O crescimento menor fica mais claro quando se exclui o acúmulo dos estoques. Pelos cálculos do economista-chefe da LCA Consultores, Bráulio Borges, o PIB, sem os estoques, teria crescido apenas 0,7%:

- O resultado do consumo das famílias foi o mais fraco desde o início de 2009 (ano da recessão de 0,6%). Houve um acúmulo de estoques indesejado, o que explica a queda da produção industrial em abril (recuo de 2%). Com estoques altos, a indústria produziu menos.

Borges cita o exemplo das montadoras, com pátios cheios, suficientes para 30 dias de vendas, contra o prazo ideal de 20 a 25 dias. No setor siderúrgico, outro acúmulo: estoque para mais de quatro meses. O setor costuma estocar produção para 2,6 meses:

- Diante disso, o investimento pode até ser negativo no segundo trimestre - diz Borges.

Crédito menor afeta resultado de bancos

A intermediação financeira, ramo econômico que tem se mantido na liderança da expansão, ficou menor no primeiro trimestre. A queda foi de 0,4%, a primeira desde o tombo na economia do fim de 2008, no auge da crise global. A supervisora de call center Kátia Cristina Brito é um exemplo desse freio no crédito. Depois de enfrentar uma dívida que crescia como bola de neve, Kátia fala hoje o que mulher nenhuma imagina pronunciar um dia na vida:

- As vitrines são feias. Todas são feias. E minhas filhas e meu marido não precisam, não querem e não gostam de nada disso que estou vendo!

Encantada com a facilidade de crédito, só percebeu o estrago financeiro quando veio a fatura do cartão com os juros.

- O cartão de crédito estourou, a conta do banco estourou e eu não sabia o que fazer. Fiquei apavorada, com uma dívida total de R$5 mil.

Para Eduardo Velho, economista-chefe da Prosper Corretora, o consumo das famílias continua em rota de desaceleração nos próximos trimestres.

- O cenário está em linha com o Banco Central. Uma desaceleração da economia pressiona menos a inflação e retira a necessidade de novas medidas que envolvam compulsórios ou IOF. E dá espaço para apenas mais duas subidas de juros, ou, como já se fala no mercado, apenas mais uma neste ano - comenta Velho, acrescentando que a inflação foi um freio mais forte no consumo do que a contenção de crédito.

Outro indicador que mostrou a economia mais contida foram as importações.
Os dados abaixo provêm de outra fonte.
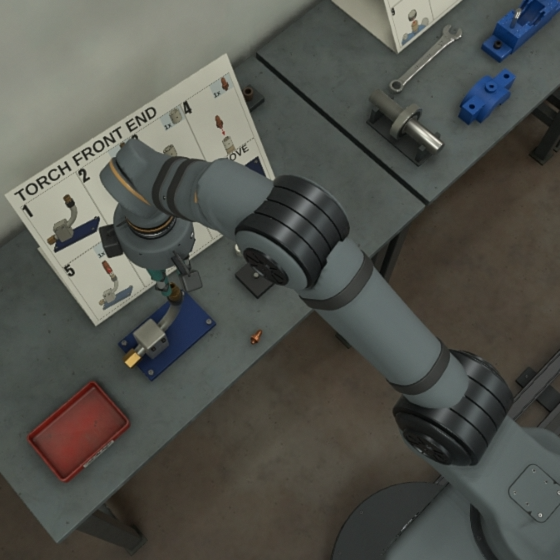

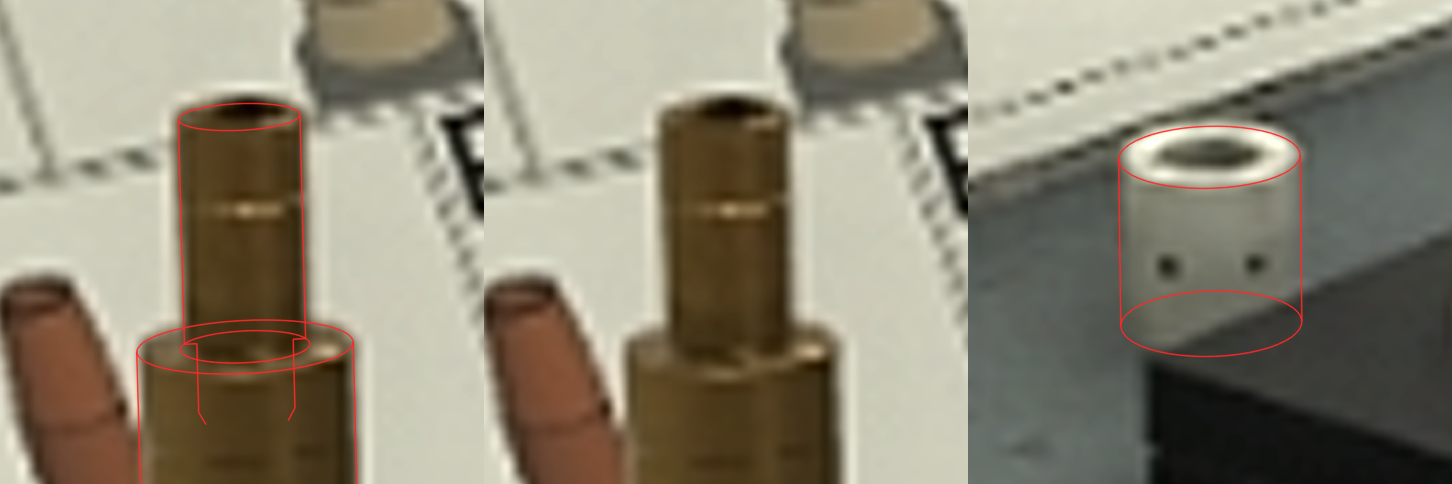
Houve queda de 1,6%, algo que não era visto nas contas nacionais desde o primeiro trimestre de 2009. Até mesmo o investimento, a vedete deste PIB, com a maior alta, teve um desempenho abaixo do esperado. O crescimento foi de 8,8% contra o primeiro trimestre de 2010, bem abaixo das projeções que giravam entre 12% e 15%. E a taxa de investimento (a parcela do PIB destinada a aumentar a capacidade produtiva do país) ficou em 18,4%, superior à de 2010 de 18,2%, mas ainda ligeiramente abaixo do período anterior à crise, quando o indicador chegou a 18,5% em 2008.

Segundo Fernando Puga, diretor do BNDES, o crescimento dos investimentos deve ser de duas vezes a expansão do PIB neste ano. E isso mesmo num cenário em que o Programa de Sustentação do Investimento (PSI), que representa cerca de 40% dos recursos do banco de fomento, teve redução no volume de desembolsos e os juros ficaram mais altos.

- Há uma tendência nítida de continuidade dos investimentos.

Cresce imposto com importação

Na oferta de produtos, a indústria (2,2%) e agricultura (3,3%) tiveram os melhores desempenhos contra o último trimestre de 2010. Contra o início do ano passado, os serviços se destacaram com expansão de 4%.

Os impostos, ainda amparados pelas importações que ficaram positivas frente ao início de 2010, subiram 6,5%, bem acima dos 4,2% da economia como um todo.

Diante do número do primeiro trimestre, cada vez mais bancos e consultorias estão acreditando que a economia crescerá menos de 4% este ano. Um freio considerável frente aos 7,5% de 2010. As projeções estão entre 3,6% e 4,7%. De oito bancos e consultorias, seis estão com previsões abaixo de 4%. Para o período de abril a junho, as expectativas são de que o ritmo da economia continue lento.

- O resultado do segundo trimestre me parece mais relacionado a fatos atípicos, como a indústria sofrer consequências da tsunami japonês e das greves em maio, do que a um resultado das politicas do governo - disse Sérgio Vale, economista-chefe do MB Associados.

No primeiro trimestre, o PIB ficou em R$939,6 bilhões.